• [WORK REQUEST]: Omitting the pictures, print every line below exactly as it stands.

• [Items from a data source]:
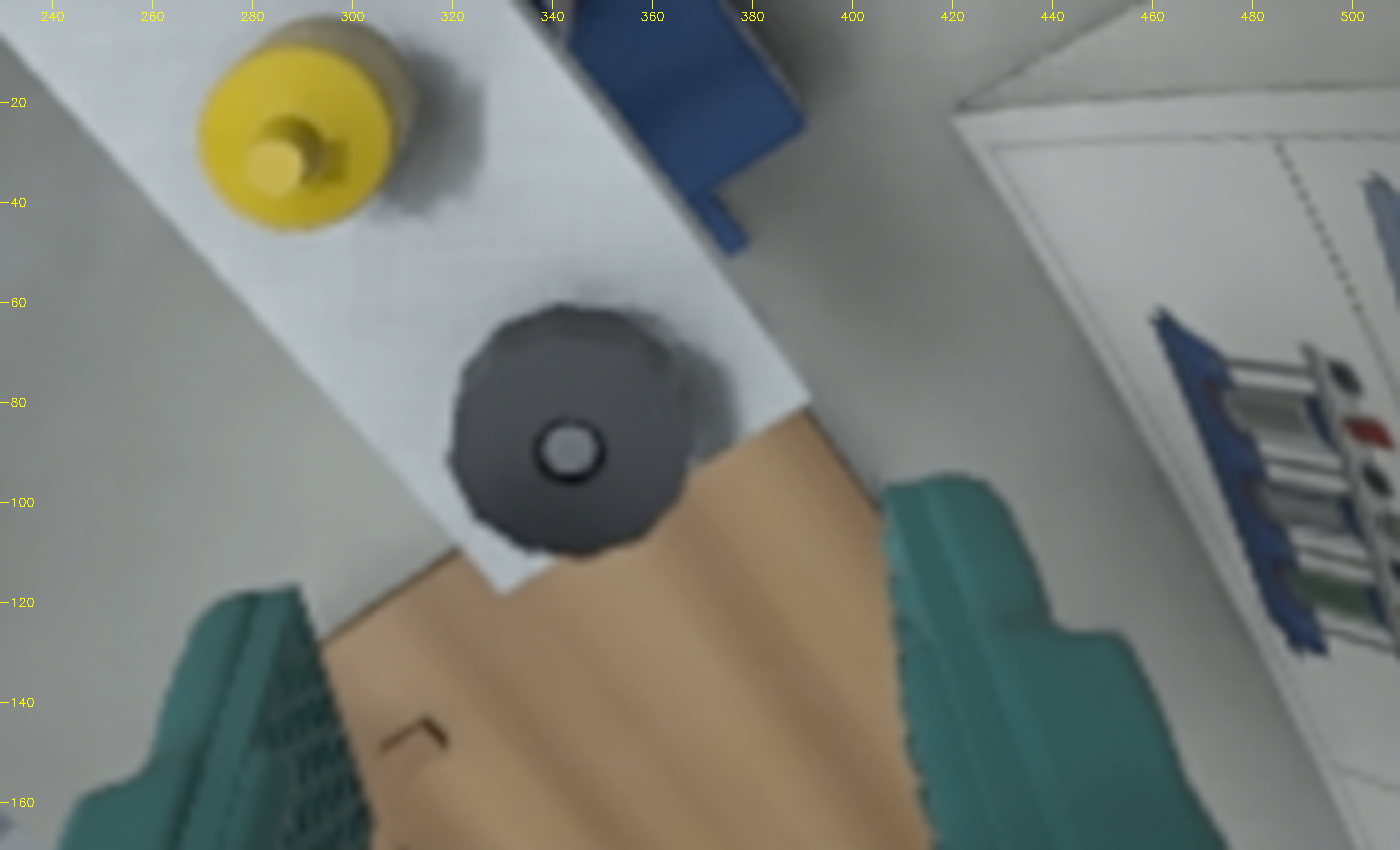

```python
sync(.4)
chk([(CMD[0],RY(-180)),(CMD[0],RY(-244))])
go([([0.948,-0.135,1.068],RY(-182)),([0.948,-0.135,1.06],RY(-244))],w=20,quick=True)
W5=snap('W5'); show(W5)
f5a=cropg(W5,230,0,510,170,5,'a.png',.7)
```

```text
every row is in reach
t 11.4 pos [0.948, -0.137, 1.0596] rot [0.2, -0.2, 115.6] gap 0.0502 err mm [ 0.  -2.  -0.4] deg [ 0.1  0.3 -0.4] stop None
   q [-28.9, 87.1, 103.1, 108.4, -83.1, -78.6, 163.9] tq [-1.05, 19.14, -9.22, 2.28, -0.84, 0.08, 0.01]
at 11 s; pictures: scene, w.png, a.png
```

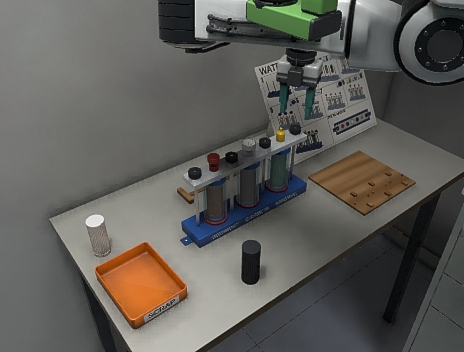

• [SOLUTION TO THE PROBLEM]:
```python
sync(.4)
chk([(CMD[0],RY(-180)),(CMD[0],RY(-244))])
go([([0.948,-0.135,1.068],RY(-182)),([0.948,-0.135,1.06],RY(-244))],w=20,quick=True)
W5=snap('W5'); show(W5)
f5a=cropg(W5,230,0,510,170,5,'a.png',.7)
```

```text
every row is in reach
t 11.4 pos [0.948, -0.137, 1.0596] rot [0.2, -0.2, 115.6] gap 0.0502 err mm [ 0.  -2.  -0.4] deg [ 0.1  0.3 -0.4] stop None
   q [-28.9, 87.1, 103.1, 108.4, -83.1, -78.6, 163.9] tq [-1.05, 19.14, -9.22, 2.28, -0.84, 0.08, 0.01]
at 11 s; pictures: scene, w.png, a.png
```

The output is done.